America’s Story series

America’s Story series

Angela O’Dell has written the “A Living History of Our World” series covering both U.S. and world history. The America’s Story series covers U.S. history in three courses, while The World’s Story will eventually be a series of three courses that cover world history from Creation to the present day. This review focuses on the three America’s Story courses which were written for children in grades three through six:
America’s Story 1: Ancient Americans to the Great Gold Rush

America’s Story 2: From the Civil War to the Industrial Revolution
America’s Story 3: From the early 1900s to Modern Times

The reading level is essentially the same through all three courses, so you can use each course with students anywhere within the range of grade levels. Because these books use a storytelling approach, historical coverage is not comprehensive. Nevertheless, there are so many stories that students will certainly learn about many of the main events and key people. Students can create a timeline using resources at the back of each teacher guide so they are able to visualize how people and events relate to one another.

Each course has a textbook and a teacher guide. The soft-cover, non-consumable textbooks are printed in full color and are heavily illustrated with photos, maps, and other images.

Teacher guides have some teaching information as well as an answer key at the back, but they serve primarily as the source for reproducible activity pages to be handed out to students. These three-hole-punched pages can be removed and put into a binder. Because there are more than 300 such pages, it makes sense in most cases to purchase the teacher guide as a digital file unless you intend to use the course with only one student. In that case, you could just give the original printed pages to the student.

Teacher guides also have cumulative review activity pages to be used after quarterly review days plus a final review quiz. The final review has students fill in blanks with correct answers, but other review activities include crossword puzzles, matching columns, word search puzzles, short-paragraph answers (possibly responded to with oral narrations), multiple-choice questions, and a few other types of activities.

O’Dell titles the entire series for both American and world history as “A Living History of Our World,” since it reflects Charlotte Mason’s recommendation that history, as well as other subjects, be taught with what she described as living books—books that are lively and interesting. For history, this means reading the stories of history rather than just names, dates, and events. To that end, O’Dell writes in a very personal, storytelling style that should appeal to children of all ages.

Narration, a key element in Charlotte Mason methodology, plays a prominent role throughout this series with frequent narration breaks in the text where the parent is to present an opportunity for students to narrate what they have learned from the material that has just been read. (For a narration, children will retell what they have learned in their own words.) Key points that should be included in those narrations are provided for parents in the teacher guides. Partly, because of the oral narrations, the books are ideally read aloud to children rather than assigned for independent reading. However, I expect that by fifth or sixth grade some students will prefer to read the text on their own. Parents might have students do some written narrations rather than oral. The teacher guides include one written narration page that can be used, although you can always have students do more.

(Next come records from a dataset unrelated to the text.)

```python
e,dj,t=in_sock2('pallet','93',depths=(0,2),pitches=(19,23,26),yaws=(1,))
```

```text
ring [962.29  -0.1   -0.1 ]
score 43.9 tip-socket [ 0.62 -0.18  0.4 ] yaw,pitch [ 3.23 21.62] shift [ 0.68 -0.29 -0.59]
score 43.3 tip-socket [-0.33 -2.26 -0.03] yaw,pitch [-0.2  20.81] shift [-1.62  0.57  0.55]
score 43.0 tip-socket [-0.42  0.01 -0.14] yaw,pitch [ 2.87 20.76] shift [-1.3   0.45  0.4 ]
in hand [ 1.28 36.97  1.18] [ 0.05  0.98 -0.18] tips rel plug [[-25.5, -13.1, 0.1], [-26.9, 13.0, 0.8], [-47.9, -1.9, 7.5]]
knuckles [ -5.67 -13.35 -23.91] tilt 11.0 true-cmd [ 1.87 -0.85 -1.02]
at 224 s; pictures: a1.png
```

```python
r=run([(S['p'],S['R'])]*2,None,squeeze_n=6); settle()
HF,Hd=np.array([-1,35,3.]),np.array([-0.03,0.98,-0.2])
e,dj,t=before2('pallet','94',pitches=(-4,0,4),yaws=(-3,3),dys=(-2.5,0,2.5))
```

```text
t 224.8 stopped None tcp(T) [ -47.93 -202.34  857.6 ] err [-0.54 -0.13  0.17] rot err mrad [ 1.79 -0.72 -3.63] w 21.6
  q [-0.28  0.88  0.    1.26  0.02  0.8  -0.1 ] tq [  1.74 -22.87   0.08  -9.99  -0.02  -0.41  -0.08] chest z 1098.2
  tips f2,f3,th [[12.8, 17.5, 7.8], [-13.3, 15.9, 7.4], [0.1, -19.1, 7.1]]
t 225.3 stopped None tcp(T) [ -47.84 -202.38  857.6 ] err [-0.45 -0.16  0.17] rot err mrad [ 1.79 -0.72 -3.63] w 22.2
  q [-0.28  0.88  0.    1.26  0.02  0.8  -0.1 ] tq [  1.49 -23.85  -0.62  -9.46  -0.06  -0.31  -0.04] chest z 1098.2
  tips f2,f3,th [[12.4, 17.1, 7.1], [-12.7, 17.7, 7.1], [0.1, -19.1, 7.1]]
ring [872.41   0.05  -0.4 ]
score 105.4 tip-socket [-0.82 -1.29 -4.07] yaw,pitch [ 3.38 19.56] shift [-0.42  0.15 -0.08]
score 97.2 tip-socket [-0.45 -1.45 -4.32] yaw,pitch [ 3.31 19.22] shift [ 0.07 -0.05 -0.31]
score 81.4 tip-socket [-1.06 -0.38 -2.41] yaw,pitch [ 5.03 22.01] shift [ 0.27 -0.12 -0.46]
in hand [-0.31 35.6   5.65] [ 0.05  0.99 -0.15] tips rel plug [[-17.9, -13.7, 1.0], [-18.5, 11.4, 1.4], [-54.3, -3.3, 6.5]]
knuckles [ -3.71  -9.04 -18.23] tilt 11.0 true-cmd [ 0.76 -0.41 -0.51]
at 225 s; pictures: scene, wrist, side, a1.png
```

Teacher guides have a page written specifically to the teacher at the beginning of the material for each chapter. The teacher pages each have a materials needed list, suggested responses for oral narrations, and an optional Digging Deeper activity suggestion.

Following the teacher page for each chapter are a number of reproducible activity pages. Among the activities are prompts for written narrations for older students, drawing, completing graphic organizers, questions to be answered with complete sentences, map activities, copywork, vocabulary work, puzzles, artist studies, composition assignments, creative writing, timeline activities, and creative design work (e.g., design a farm you might have had during the time of George Washington, from America’s Story 1, p. 167). Not all types of activities are included for every lesson, but most lessons have activities to choose from that will suit students with different learning styles.

America’s Story courses are presented from a Christian worldview, although Christian content appears sporadically. By the third volume, a conservative outlook on government and politics also becomes evident.


The design of America's Story is especially well suited for homeschooling situations. Each course can be easily adapted to use with children across a range of grade levels. In addition, there is plenty of guidance for parents as they lead students through lessons and activities. Charlotte Mason’s ideas have been used to some extent. However, some activities are more prescriptive than Mason would have used, asking for more structured and predictable accountability from students. This seems to me a balance that many parents will appreciate.